А она: «Давай-ка мама-пантера вылижет тебе головку… Так лучше? Хочешь, отправимся в Индию поохотиться на антилопу?»
Но я не отвечаю, потому что она слишком старается казаться нормальной, а я чувствую, что все не так, и злюсь.
Наконец я говорю: «Не хочу мешать тебе думать, как ты была маленькая».
А она переспрашивает: «Когда я была маленькой пантерой?»
И я уточняю: «Нет, когда ты была маленькой девочкой».
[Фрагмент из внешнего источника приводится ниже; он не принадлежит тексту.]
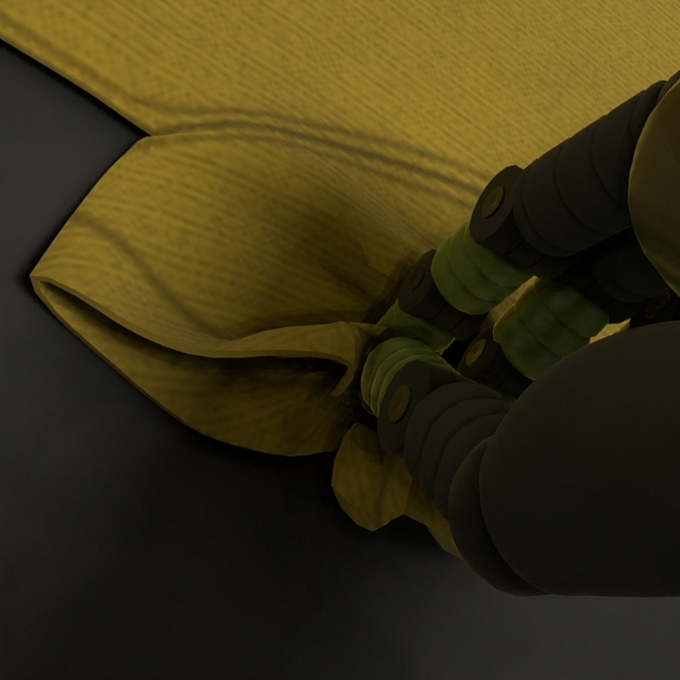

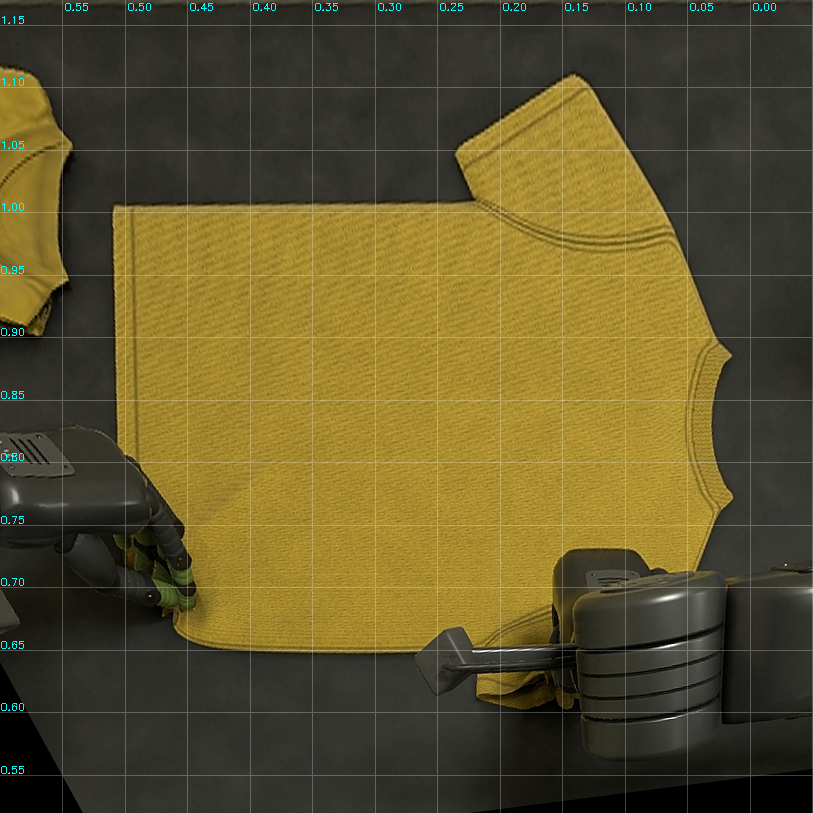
Она смотрит на меня изумленными глазами, и я понимаю, что снова доставила ей радость, подарила новую жемчужину для ее коллекции, и должна вам признаться, ваша честь, что именно это больше всего раздражает нас с Франком в нашей матери: она как будто все время мысленно нас фотографирует или записывает на магнитофон, чтобы когда-нибудь потом насладиться чудными воспоминаниями. От этого можно сойти с ума, понимаете? Нельзя просто жить, вечно нужно восторгаться: Боже, как прекрасна жизнь! Потому-то мы с Франком и стараемся изо всех сил просто быть, безо всяких там раздумий и прочей ерунды. Как я вам уже объясняла в самом начале, мама утверждает, что каждый человек сам по себе — ничто, что все мы сделаны из всего понемножку, из того, что видели и прожили, из слов других людей, когда-либо услышанных или прочитанных, меня эта мысль просто бесит, я хочу жить сама по себе, хочу быть одна, но мама уверяет, что это пустой звук, потому что даже слово «одна» не принадлежит мне одной, ведь это слово взято из языка, а придумать свой собственный язык никак нельзя; скажешь «я» и признаешь себя частью древней цивилизации. Она говорит — мы как планеты, запущенные на разные траектории, поглощаем и отражаем свет друг друга, притягиваемся, разлетаемся и сливаемся воедино, хотим мы того или нет, мы — частицы материи, мы летим сквозь время и без конца меняемся, и единственная разница между нами и другими частицами заключается в том, что мы осознаем наш путь, и удивляем ему, и можем рассказать о нем; из этого складываются истории и создается История: ты рассказываешь мне свою жизнь, я тебе — свою, твоя становится частью моей и наоборот, то, что я узнаю от тебя вливается в меня, смешивается со мной, как и речь, которая мне не принадлежит, но без нее меня бы не было, не было бы никакого «я». Со мной слились другие люди, миллионы других существ, объединенных в длинную цепочку, вернее, в плотную сеть цепочек, и сеть эта начала плестись в доисторические времена. Так, говорит мама, секунда за секундой, век за веком, от первобытной эпохи до эры космонавтики, циркулируют на Земле человеческие слова, и идеи, и истории, и из всего этого складывается пища, которой мы питаем мозги, как тело молоком. Быть человеком значит быть частью этого волшебного круговорота слов, мыслей и историй. Он начался тысячи лет назад и закончится, когда погаснет Солнце или когда наша бесценная зелено-голубая планета разлетится на миллиард новых маленьких безъязыких планет.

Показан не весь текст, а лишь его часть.